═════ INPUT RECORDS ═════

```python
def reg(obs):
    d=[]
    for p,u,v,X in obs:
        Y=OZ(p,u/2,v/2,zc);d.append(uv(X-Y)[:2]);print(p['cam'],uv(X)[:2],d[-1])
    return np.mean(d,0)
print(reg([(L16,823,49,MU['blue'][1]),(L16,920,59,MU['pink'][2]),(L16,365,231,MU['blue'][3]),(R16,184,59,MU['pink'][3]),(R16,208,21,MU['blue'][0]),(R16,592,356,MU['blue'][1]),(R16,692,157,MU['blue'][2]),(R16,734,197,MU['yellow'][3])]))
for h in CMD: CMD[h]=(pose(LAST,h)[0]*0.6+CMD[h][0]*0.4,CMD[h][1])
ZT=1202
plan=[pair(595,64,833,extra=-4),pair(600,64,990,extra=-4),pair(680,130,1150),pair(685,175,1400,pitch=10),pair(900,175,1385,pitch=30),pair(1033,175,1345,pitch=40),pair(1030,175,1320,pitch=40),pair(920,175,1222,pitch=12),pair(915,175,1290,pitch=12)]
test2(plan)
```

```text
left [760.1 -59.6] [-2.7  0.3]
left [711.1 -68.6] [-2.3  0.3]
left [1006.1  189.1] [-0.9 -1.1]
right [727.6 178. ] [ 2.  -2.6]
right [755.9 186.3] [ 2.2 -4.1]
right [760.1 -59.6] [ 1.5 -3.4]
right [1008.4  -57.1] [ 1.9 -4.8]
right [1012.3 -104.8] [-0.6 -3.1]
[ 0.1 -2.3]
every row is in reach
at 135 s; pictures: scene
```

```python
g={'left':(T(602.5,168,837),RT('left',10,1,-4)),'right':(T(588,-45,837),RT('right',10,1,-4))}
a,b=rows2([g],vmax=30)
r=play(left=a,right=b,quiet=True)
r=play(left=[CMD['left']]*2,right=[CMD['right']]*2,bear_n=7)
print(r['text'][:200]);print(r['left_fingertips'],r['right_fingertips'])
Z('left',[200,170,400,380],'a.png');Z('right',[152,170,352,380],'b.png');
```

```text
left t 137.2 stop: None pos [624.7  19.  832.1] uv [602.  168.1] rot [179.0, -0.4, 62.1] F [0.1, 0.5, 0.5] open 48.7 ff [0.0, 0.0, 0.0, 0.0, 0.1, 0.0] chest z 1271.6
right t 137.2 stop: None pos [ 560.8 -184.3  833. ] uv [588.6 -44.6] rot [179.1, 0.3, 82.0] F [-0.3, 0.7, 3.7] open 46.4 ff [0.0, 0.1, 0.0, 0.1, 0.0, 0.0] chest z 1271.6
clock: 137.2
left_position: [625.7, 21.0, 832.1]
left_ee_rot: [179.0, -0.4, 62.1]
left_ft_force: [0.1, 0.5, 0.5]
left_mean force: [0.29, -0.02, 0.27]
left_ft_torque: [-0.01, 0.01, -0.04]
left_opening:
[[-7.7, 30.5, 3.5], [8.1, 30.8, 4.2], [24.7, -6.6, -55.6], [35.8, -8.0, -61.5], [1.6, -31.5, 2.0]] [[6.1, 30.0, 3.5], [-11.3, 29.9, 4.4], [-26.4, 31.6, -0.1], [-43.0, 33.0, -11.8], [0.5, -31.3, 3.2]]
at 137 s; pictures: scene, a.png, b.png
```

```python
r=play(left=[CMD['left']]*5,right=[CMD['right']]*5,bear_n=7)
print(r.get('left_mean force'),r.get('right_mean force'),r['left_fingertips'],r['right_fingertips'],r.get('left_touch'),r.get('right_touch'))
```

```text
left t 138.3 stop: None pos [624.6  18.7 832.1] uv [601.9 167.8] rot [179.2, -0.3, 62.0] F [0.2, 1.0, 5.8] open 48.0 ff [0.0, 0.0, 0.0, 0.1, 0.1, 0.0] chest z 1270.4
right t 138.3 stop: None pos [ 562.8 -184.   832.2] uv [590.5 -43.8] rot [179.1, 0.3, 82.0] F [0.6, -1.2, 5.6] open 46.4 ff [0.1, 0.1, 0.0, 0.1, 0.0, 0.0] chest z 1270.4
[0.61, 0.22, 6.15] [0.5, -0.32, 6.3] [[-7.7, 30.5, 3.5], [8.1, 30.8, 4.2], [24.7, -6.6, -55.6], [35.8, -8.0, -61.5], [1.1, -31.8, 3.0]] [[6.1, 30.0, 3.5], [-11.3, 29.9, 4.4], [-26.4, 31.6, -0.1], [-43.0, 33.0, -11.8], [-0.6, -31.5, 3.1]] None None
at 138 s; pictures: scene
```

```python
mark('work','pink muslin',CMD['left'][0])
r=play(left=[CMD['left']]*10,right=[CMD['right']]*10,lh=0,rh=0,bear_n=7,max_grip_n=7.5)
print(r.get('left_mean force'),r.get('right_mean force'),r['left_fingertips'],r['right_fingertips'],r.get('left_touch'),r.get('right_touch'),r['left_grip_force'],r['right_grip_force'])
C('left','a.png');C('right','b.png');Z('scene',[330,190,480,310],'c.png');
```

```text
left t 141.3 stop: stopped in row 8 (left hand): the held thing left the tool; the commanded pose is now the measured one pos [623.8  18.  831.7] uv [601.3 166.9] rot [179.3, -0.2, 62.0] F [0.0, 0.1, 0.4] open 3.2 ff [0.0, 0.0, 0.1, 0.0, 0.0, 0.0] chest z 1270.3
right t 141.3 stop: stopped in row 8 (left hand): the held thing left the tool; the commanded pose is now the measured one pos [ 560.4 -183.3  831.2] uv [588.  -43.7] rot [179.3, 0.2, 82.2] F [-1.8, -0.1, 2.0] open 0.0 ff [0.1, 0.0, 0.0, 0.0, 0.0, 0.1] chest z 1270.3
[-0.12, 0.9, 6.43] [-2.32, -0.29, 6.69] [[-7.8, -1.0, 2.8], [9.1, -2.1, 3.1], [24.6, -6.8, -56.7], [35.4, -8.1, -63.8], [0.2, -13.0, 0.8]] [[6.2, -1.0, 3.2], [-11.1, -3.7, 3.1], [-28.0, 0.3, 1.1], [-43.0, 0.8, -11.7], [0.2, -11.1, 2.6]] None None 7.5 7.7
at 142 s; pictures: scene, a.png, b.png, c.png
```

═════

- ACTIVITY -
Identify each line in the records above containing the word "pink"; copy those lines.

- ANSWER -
print(reg([(L16,823,49,MU['blue'][1]),(L16,920,59,MU['pink'][2]),(L16,365,231,MU['blue'][3]),(R16,184,59,MU['pink'][3]),(R16,208,21,MU['blue'][0]),(R16,592,356,MU['blue'][1]),(R16,692,157,MU['blue'][2]),(R16,734,197,MU['yellow'][3])]))
mark('work','pink muslin',CMD['left'][0])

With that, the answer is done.